Bu arada eğer kitabı okumak isterseniz kitabın adı: Androidler Elektrikli Koyunlar Düşler mi? Şimdi Yukarıda yazdığımız şeyleri tekrardan irdeleyecek olursak elbette bunlar Paranoyak Şizofreni hastası olan bir adamın hezeyanları. PKD (Philip K. Dick) yazar ve aynı zamanda Şizofreni Hastası. Söylediği bazı şeyler gerçekten de hastalıklı bir zihinden çıktığı belli olan sözler ve konseptler. Ama yine de durup bir düşünürseniz: Hayır canım bu kadarı da gerçek olamaz diyebilecek şeyler değiller. Şu anda Chat GPT 4.0 Hakkında konuşuyoruz. Bilgisayarlar zaten insanları geçmişti, Şimdiyse zekaya sahip oldular, gelecekte kim bilir neler olacak kim bilir? Terminator gerçek olabilir mi? Konuyu fazla dağıtmayalım da asıl noktaya gelelim: Evet biz biz olduğumuzu nereden biliyoruz? Biz kimiz? Biz gerçekten var olduğumuzu nereden biliyoruz? Belki de şu anda hepimiz bir simülasyonun içinde her şeyi gerçek zannetmeye programlanmış halde zavallı bir biçimde yaşıyoruzdur. İşte karşınızda yeni dinimiz: Simülasyon dini.
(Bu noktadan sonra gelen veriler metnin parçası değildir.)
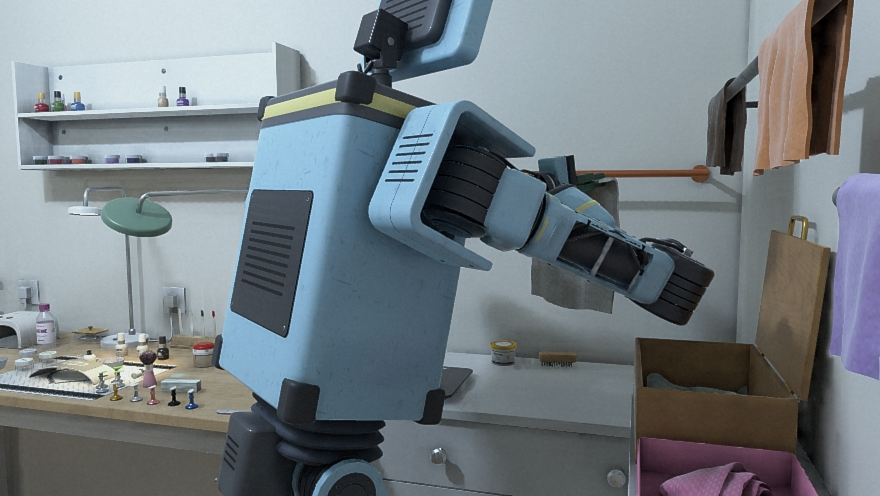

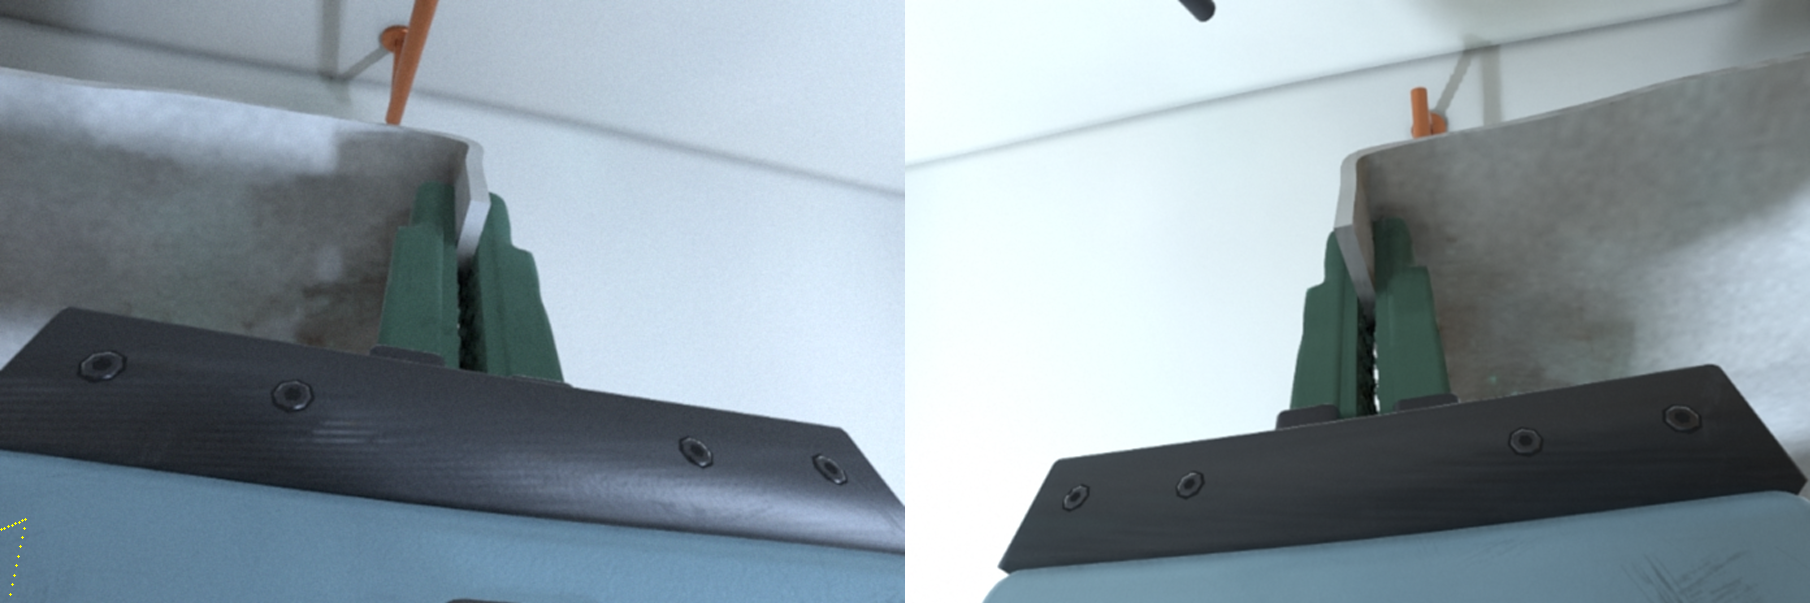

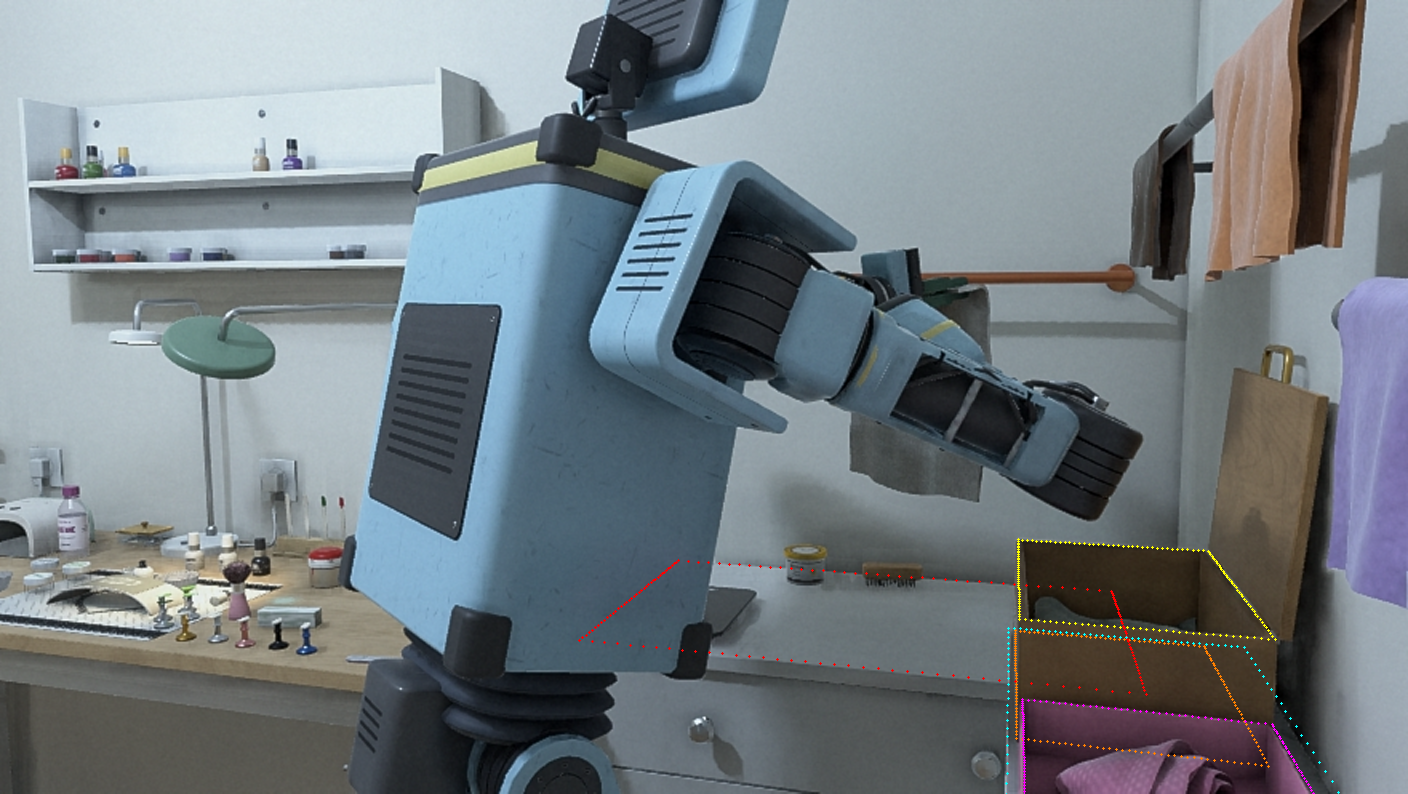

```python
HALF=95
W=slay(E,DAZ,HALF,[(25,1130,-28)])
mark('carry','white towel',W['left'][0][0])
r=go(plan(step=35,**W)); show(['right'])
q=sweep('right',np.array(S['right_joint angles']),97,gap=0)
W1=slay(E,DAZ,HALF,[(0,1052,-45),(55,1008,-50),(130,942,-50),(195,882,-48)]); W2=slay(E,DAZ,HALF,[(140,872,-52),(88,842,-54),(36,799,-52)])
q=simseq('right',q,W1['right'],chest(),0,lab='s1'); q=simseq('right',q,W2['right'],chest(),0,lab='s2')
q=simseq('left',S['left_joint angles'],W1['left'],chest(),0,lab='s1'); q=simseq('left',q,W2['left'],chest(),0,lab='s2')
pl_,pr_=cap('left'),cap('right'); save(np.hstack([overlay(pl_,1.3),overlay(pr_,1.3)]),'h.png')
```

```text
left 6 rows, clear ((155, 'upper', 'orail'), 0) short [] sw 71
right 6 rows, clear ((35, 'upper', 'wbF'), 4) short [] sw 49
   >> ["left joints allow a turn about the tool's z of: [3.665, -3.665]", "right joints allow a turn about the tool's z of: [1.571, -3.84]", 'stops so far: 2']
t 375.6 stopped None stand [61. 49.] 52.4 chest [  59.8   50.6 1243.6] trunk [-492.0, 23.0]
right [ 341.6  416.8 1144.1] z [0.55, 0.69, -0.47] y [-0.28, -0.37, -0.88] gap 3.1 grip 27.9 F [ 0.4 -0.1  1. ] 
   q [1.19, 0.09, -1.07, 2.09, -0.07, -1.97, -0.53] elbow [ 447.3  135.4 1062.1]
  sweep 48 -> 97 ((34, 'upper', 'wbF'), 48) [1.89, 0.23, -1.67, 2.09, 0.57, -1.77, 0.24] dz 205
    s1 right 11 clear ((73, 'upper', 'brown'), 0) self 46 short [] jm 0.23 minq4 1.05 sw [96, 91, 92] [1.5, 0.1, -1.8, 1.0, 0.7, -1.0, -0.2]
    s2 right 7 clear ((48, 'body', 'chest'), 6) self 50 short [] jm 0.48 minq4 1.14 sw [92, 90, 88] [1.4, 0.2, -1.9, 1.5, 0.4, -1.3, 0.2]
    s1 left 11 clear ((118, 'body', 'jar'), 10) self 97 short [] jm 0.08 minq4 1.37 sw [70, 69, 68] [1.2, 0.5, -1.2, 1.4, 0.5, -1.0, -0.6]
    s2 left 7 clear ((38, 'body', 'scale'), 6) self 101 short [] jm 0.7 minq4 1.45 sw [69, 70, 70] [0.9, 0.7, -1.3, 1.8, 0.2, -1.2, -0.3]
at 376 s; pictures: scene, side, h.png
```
Tıpkı dinlerin dediği gibi: Hiçbir şey gerçek değil, aslında gerçek olan şey öbür dünya, öldüğümüzde öbür dünyaya gideceğiz ve mutlu olacağız. Ama bu dinde öbür dünya diye bir şey yok. Sadece kodlar var. Aslında öbür dünya diye bir şey var. Bizim yaratıcımız da orada. Şu anda bizi izliyor. Bir deney yapıyor. Tek sorun öldükten sonra hepimiz silineceğiz.
Tüm bu anlatıların tek bir ortak noktası var: Biz insanlar olarak dünyanın merkezine kendimizi koyuyoruz. Bu yüzden sürekli bir şeylerin bizim için özel olduğuna, özel büyük bir anlam olduğuna her şeyin çok önemli olduğuna inanmak istiyoruz. Bu noktada da hata yapıyoruz işte. Bazen bazı şeylerin tesadüf olduğunu kabul etmemiz gerek. Evet kim olduğumuzu öğrenmek önemli. Kendimizi tanımalıyız. Ama şunu da unutmamız gerekiyor. Kim olursan ol bu evren senin için özel olarak dizayn edilip yaratılmış kusursuz işleyen saat gibi bir şey değil. Bir şekilde oraya geldin sen sadece. Şimdi yapman gereken kendini keşfetmek, işleri kolaylaştırmak ve eğlenmene bakmak. Tanrı belki seni sevmiyor olabilir, Belki tanrı bile yoktur. Ama sen varsın.